Quem me contou foi Otinaldo Lourenço, uma espécie de museu do rádio paraibano, falecido em fevereiro passado, vítima de complicações provocadas pela Covid-19: O velho Venâncio era um homem enorme e sua ignorância tinha o tamanho do corpo dele, gigantesca. Morava na João Machado, rua de grã-finos, em frente à Cândida Vargas. Era um ex-motorista que se tornou dono da linha de marinetes do Comércio, aqui em João Pessoa.
Tinha duas filhas belíssimas, aquelas de fechar quarteirão, e mais três filhos homens. O mais velho, João, era um cara cheio de banca, com pinta de novo-rico, mas estava mais para Alberto Roberto, aquele ator canastrão, personagem de Chico Anysio. Tinha até o bigodinho fino, sem, no entanto, exagerar com a touca, coisa que o machismo em voga não aceitaria.

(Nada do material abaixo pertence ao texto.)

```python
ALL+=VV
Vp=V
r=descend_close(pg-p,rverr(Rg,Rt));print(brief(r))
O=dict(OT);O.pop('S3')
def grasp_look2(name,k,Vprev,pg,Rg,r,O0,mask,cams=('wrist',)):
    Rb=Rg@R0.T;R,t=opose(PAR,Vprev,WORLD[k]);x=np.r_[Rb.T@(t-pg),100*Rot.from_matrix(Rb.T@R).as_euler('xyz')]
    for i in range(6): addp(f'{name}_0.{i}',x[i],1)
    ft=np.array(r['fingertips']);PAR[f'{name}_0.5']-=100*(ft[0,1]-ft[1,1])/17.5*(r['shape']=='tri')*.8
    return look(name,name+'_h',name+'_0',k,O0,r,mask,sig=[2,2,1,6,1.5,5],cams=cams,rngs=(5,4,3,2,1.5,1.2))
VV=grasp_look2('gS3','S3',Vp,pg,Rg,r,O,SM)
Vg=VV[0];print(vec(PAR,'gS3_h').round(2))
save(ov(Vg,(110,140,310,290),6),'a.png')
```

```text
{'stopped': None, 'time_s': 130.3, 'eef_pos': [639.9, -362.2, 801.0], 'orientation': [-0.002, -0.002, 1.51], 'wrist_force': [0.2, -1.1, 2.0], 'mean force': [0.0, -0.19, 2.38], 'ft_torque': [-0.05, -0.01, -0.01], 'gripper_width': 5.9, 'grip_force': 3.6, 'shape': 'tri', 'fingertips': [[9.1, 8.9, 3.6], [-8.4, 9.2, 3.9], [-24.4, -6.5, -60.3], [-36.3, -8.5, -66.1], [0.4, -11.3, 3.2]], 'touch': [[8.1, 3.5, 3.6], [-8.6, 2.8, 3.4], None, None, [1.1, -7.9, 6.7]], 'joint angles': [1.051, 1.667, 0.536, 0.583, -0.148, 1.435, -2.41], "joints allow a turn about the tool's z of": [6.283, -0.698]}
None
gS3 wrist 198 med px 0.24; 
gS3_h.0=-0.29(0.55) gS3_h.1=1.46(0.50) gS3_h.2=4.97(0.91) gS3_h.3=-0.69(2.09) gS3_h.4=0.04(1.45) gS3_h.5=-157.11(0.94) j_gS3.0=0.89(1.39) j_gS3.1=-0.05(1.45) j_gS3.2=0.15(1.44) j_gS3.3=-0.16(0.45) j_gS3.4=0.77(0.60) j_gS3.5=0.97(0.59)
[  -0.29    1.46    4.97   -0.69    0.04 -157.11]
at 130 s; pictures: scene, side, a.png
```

João, que logo recebeu o nome artístico de Juanito, não queria nada com manivelas e ferramentas, tinha pavor à graxa, óleo, essas coisas próprias do ofício do pai. Pior: Não queria saber da escola. Nem começou o primário. O negócio dele era cantar boleros, sempre em castellano, a moda da época. Só que fazia tudo na base do papagaio: Comprava o disco, passava dias e dias procurando imitar o cantor, e saía por aí arrasando corações.
Sucesso nas serenatas, Juanito Venâncio foi marcar presença no programa de Paschoal Carrilho, na Rádio Tabajara. Auditório lotado, Juanito seria a grande atração local. Paschoal, precursor de Chacrinha, era muito amigo do pai do cantor, e, no fundo, duvidava que o rapaz pudesse cantar no idioma de Cervantes. Escondendo as dúvidas, Paschoal enche os pulmões:
— Com vocês, Juanito Venâncio, o Gregorio Barrios da Paraíba!!!
O calouro entra meio esnobe e já encara uma pergunta de Carrilho:
— Juanito!!! Hablas castellano???!!!
E Juanito, esbanjando auto-suficiência:
— Tanto “ablo” como fecho, “Seu” Paschoal...
Paschoal levou um susto, mas não perdeu a esportiva:
— Então seja o que Deus quiser, meu filho... Perfídia, maestro Nôzinho!!!